Kael said quickly. “Just hold still while I patch you up.”
The mage picked
up his now slightly-bent spectacles and placed them gingerly on the end of his
long nose. “Do you mind if I watch? I’ve never seen a whisperer at work before,
but I hear from the older mages that it’s quite a sight.”
“Sure,” Kael
said. “Just as long as you hold still.”
It didn’t take
him long to close the mage’s wounds or set his nose straight. After everything
Morris made him do, healing came back to him easily. The worst part about it
was how horribly his blood itched: Kael had to rub dirt on his hands to keep
from scratching his palms off. The mage went on about how amazing it was to see
a whisperer heal until Thelred very grumpily said:
“Yes, we’re all
excited for you. But if I have to stay bent over like this for another second,
I might rip my own arm off — and then I’m coming after you with the other
one, mage.”
“Ah, yes. Sorry
about that,” he said, getting quickly to his feet. He picked his staff up and
cleared his throat. “I know what you’re thinking: it’s embarrassing for a
full-grown mage to still be carrying around a child’s impetus. But I was never
allowed to make my own.”
Kael didn’t
understand three words of that. But Kyleigh explained. “An impetus is the
object a mage uses to channel his magic. And I’m no expert, but I think a
smaller impetus is a sign of a more powerful mage.”
“Yes, because it
takes a great deal of skill to link spells tight enough to fit into something
as small as, say, a ring,” the mage said. He touched his staff to Thelred
— who went toppling backwards as the spell suddenly released them. “A
long time ago, a wizard made the mistake of toying with Fate. So great was her
ire that she separated our souls from our magic. Now we must be content with
scribbling them onto things and casting like that.”
Kael had never
heard that story before, but he wouldn’t let the mage think he was interested
in it.

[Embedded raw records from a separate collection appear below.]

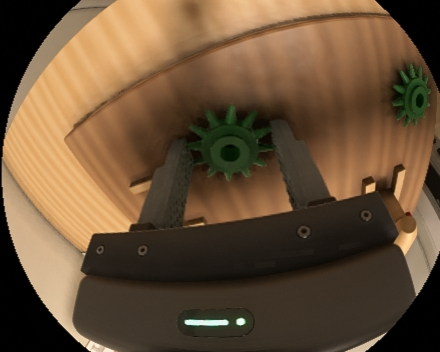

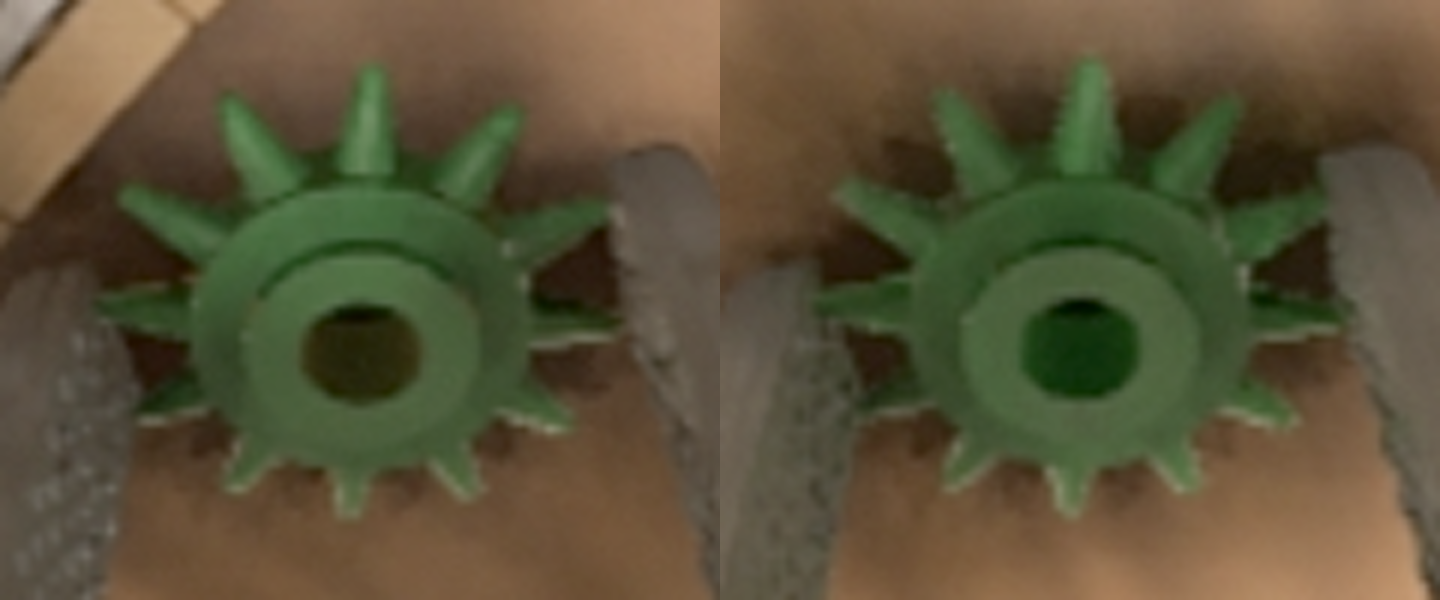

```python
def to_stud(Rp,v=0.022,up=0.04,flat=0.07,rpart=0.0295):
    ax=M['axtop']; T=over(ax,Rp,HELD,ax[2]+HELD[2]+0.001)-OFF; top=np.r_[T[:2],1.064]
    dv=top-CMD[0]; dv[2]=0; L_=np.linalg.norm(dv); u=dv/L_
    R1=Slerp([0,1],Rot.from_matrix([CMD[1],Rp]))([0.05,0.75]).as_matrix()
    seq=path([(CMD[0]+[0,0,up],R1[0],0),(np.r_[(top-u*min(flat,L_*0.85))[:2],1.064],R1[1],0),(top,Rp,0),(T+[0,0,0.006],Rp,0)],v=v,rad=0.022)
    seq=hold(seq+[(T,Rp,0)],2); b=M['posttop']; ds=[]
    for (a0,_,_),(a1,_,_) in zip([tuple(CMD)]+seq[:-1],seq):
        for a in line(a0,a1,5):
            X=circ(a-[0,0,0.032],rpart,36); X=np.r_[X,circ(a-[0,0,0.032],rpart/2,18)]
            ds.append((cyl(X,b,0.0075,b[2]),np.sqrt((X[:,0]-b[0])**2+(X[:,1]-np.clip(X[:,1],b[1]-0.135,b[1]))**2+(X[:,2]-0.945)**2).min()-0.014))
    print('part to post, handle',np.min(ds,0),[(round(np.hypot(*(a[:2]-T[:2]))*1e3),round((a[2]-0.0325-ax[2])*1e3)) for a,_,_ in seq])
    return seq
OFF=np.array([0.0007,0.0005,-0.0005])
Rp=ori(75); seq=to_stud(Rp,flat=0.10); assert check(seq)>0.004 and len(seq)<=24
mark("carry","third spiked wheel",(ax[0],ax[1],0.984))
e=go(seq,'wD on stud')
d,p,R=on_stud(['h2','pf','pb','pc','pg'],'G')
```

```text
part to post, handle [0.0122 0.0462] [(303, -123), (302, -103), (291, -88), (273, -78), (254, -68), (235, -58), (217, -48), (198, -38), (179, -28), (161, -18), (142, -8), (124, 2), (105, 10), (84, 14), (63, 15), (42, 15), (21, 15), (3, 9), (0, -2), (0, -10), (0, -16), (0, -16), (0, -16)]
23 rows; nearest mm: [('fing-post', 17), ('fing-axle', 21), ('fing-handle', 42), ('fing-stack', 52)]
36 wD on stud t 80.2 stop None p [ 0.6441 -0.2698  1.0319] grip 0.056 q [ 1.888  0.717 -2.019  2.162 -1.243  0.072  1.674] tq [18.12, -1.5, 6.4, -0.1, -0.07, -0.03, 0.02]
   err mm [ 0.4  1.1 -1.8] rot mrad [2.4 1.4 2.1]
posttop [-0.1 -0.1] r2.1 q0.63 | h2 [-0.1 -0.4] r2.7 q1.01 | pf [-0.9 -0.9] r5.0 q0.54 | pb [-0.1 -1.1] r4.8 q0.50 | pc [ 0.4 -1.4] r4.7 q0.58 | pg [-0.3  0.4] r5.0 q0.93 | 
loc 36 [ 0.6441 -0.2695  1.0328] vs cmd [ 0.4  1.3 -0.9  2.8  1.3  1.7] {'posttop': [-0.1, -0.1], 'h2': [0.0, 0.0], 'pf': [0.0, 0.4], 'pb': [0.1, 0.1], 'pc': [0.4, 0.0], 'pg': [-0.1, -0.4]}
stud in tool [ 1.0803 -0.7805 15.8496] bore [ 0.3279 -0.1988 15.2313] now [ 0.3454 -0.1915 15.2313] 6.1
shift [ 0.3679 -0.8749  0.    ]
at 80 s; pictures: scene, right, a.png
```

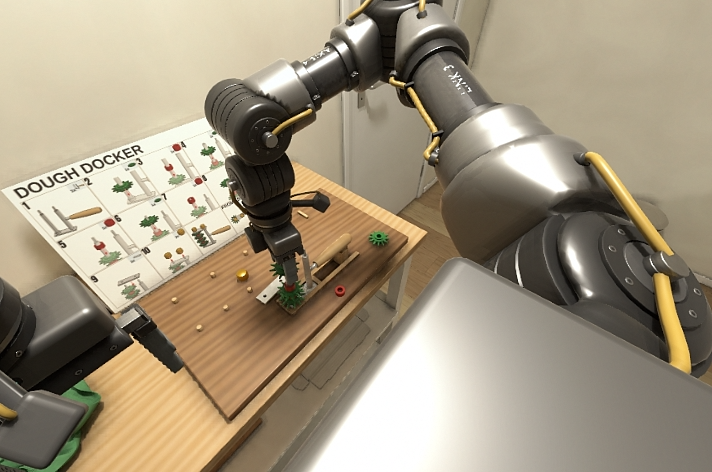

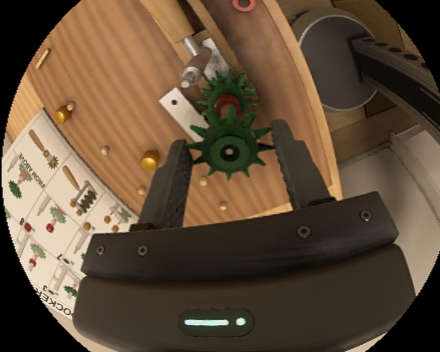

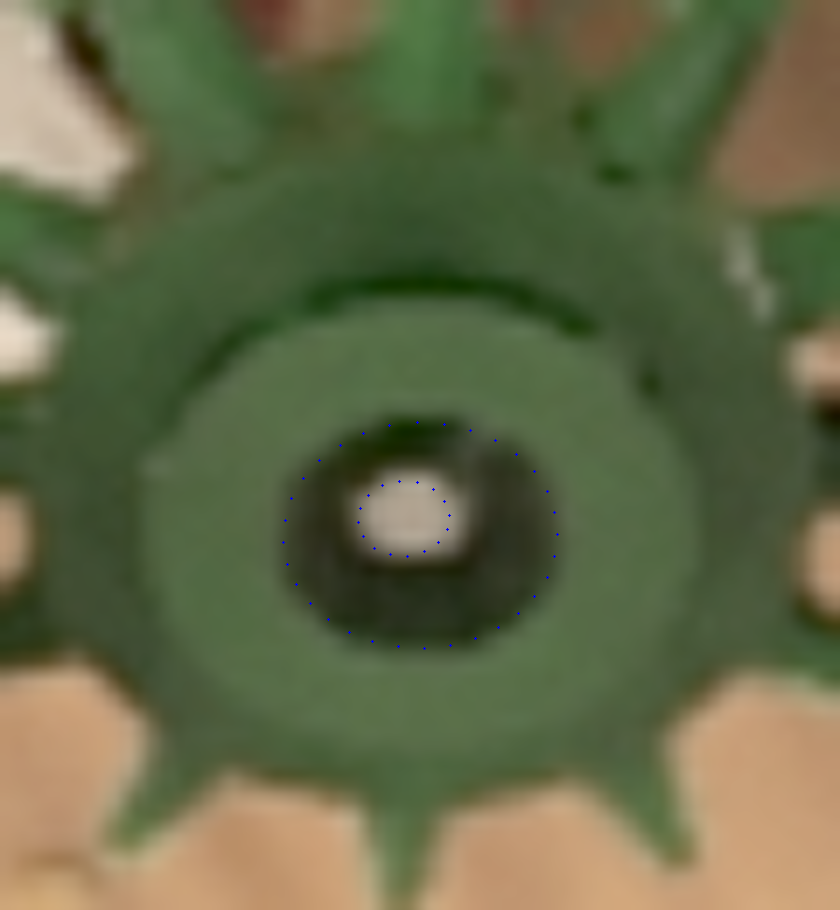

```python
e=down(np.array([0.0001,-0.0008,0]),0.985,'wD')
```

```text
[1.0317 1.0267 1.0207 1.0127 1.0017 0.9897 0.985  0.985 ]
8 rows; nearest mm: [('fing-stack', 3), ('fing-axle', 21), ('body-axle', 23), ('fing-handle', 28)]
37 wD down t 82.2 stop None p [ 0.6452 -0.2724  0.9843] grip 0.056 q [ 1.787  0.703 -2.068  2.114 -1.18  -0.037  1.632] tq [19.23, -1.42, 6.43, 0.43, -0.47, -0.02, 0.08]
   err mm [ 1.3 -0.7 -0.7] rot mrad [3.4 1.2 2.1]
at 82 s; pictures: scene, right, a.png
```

He moved behind Kyleigh — just incase. If the anger took him
again, she was the only one who could stop him.
Lysander and
Aerilyn were making their way over the rift, edging across the narrow ledge
left by the mage’s spell. Lysander kept trying to take her hand, and she kept
batting him away. “I’m quite capable of walking on my own,” she snapped.
“I’m only trying
to help, my dear. Let me be a steady hand to you.”
“I’m not your
dear
. And you’d do well to keep your
steady hand away from my rump,” she said, smacking him away again.
“Don’t be
preposterous.” Lysander sounded hurt. But when he looked up, Kael saw he was
trying to hide a grin.
The mage offered
his staff to Aerilyn, and pulled her over the last bit. Then he helped
Lysander. “Thank you,” Aerilyn said to him. She pushed by Lysander, tossing her
hair rather primly as she went.
He ignored her,
and held out his hand to the mage. “Thank you … uh?”
“Jacob,” the
mage supplied.
“Well I thank
you, Battlemage Jake,” Lysander said with a toothy smile, and shook his hand so
hard that the poor man’s spectacles nearly slid off his nose. “We’d love to
stay and chat, but I’m afraid we’ve got some witch-slaying to do.” He stepped
to the side and clapped his hands together sharply. “Come along, lords and
ladies. We don’t have time to waste —”
“Wait a moment,”
Jake said.
Lysander
stopped. He turned around, eyebrows raised. “Yes?”
Jake pushed his
spectacles back up his nose and clutched his staff nervously. “I was just
— I was wondering if I might come with you, seeing as how it was the
Witch who held me prisoner for so long. I’d like to help.”
“You want
revenge?”
“Yes,” Jake said
firmly. The knuckles clamped around his staff went white.
Lysander
sauntered over to him, tapping his chin. “Interesting … but I’m afraid I run a
tight ship. I can’t let just anyone join.”
“But I’m a
mage,” Jake said. “I’ll bet you don’t have one like me in your crew.”
Lysander looked
surprised, like he hadn’t thought of it before. “True. I suppose you could be
useful. But you should also know that we’re all pirates.”
“Not all of us,”
Aerilyn interjected.
“Right. Some of
us are stubborn-arsed merchants,” Lysander said, and grinned when she gasped
indignantly. “The point is that we aren’t exactly on good terms with the
Kingdom. Sail with us, and you might never see decent society again.”
Jake didn’t seem
at all put off. In fact, he stood a little straighter. “That’s well with me,
Captain. I’ve got no love for the Kingdom.”
Lysander held
out his hand again, and this time when Jake took it, he said: “Welcome to the
crew, dog.”
At long last,
they reached the top of the cliff. Up close, Wendelgrimm castle looked like
little more than a crumbling pile of rocks. Three of its towers reeled like
they’d been hit by a strong wind and never quite recovered. The fourth tower
stood tall, but had a hole in its roof large enough for a dragon to land in.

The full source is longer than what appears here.